Шрифт:
Интервал:
Закладка:
– Когда я умру, пусть люди и Бог помянут меня с ними вместе, граф… А затем вернемся к нашему стаду… Не могу я забыть прусского короля-забияки. Что думает о себе этот молокосос? Я научу его поаккуратней, получше заниматься своим ремеслом – пусть даже не встречу помощи ни от Версаля, ниоткуда в мире… А все-таки прямо сознаюсь: сейчас мы очень слабы. И попробуйте написать Монморену все, что касается Фридриха с его Пруссией… Видите, Сегюр, за доверие я отплатила, как умела, тем же.
– Я тронут, верьте, государыня… Больше: я изумлен. Столько лет я имею счастье видеть, знать вас…
– И не узнали сполна? Это участь всех людей. Поди, и Екатерина Сегюра знает не больше, чем он ее. Время все кажет в настоящем виде и цвете… А чтобы уж дойти теперь до конца… Мы долго толковали. Поди, теперь только и говору там, во всем дворце, что о беседе, которую так горячо и пространно мы ведем. Ничего. Пусть после обеда поломают голову. Это полезно и для желудка… Скажите… – Екатерина вдруг поглядела прямо в глаза дипломату, словно желая отрезать возможность дать неверный ответ: – Скажите прямо: что вынудило вас провести два дня в Гатчине у моего сына, у великого князя Павла? Что могли вы с ним найти общего? О чем толк шел? Все эти годы, что вы здесь, я не слыхала о дружбе, какая была бы между вами. Что же так, вдруг?.. Только правду… или вовсе ничего. Я настаивать не стану.
– А мне нечего скрывать, государыня. Недалек и день моего возвращения на родину.
– Ваш отпуск? Да… Надеюсь, так и будет: отпуск, а не окончательный отъезд.

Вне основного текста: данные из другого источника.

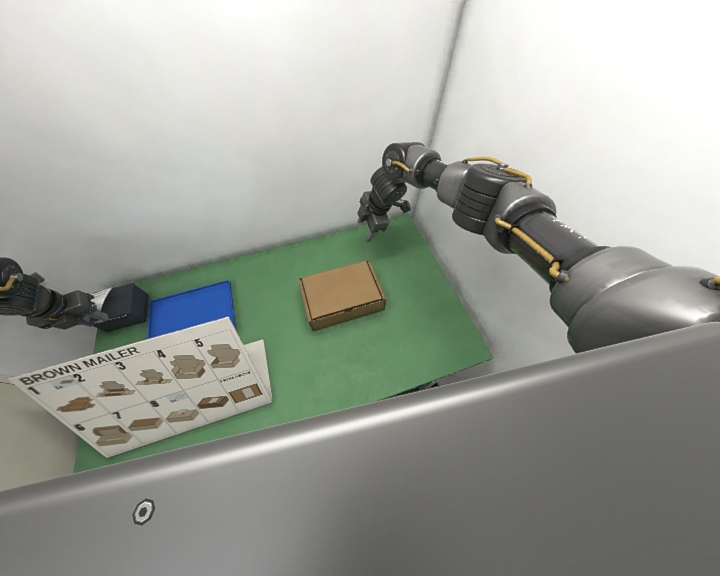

– Я также надеюсь на это, государыня. По всем требованиям этикета и добрых приличий я поехал откланяться великому князю, наследнику трона ваше…
– Наследнику тро… Продолжайте, виновата. Я слушаю.
– Но тут случилось маленькое приключение: сломалась моя коляска. Пока ее чинили, и прошло больше суток… Это время я и провел в обществе великой княгини… Но больше князя…
– Вот что… Так это все именно так?..
– Именно так, государыня, как вам, должно быть, и доносили… А речь у нас шла…
– Не надо… Я не хочу выпытывать вас, Сегюр…
– Нет, позвольте, государыня… Священное имя друга, которым вы удостоили меня, трогательное доверие – все это обязывает меня именно лично вам передать речи мои и великого князя Павла… В них много важного, что вам хорошо узнать…
– Ну, тогда…
– Я буду краток, государыня… И точен по возможности… Началось с очень печальных картин… Были высказаны предположения, которые ужаснули и огорчили меня…
– За меня, Сегюр?
– За вас обоих, государыня. Вы – мать, он – сын. Я не сентиментален. И в вашем величестве не замечал излишней вредной мягкости. Но чтобы сын опасался так матери… Чтобы положение его казалось таким тяжелым, даже критическим… Я старался влиять на разум. Уверял, что вы, государыня, нисколько не опасаетесь своего сына… Позволяете составлять свой двор по собственному усмотрению… Рядом с Царским он держит в своем распоряжении два боевых батальона, сам учит, вооружает, одевает их… дает им офицеров…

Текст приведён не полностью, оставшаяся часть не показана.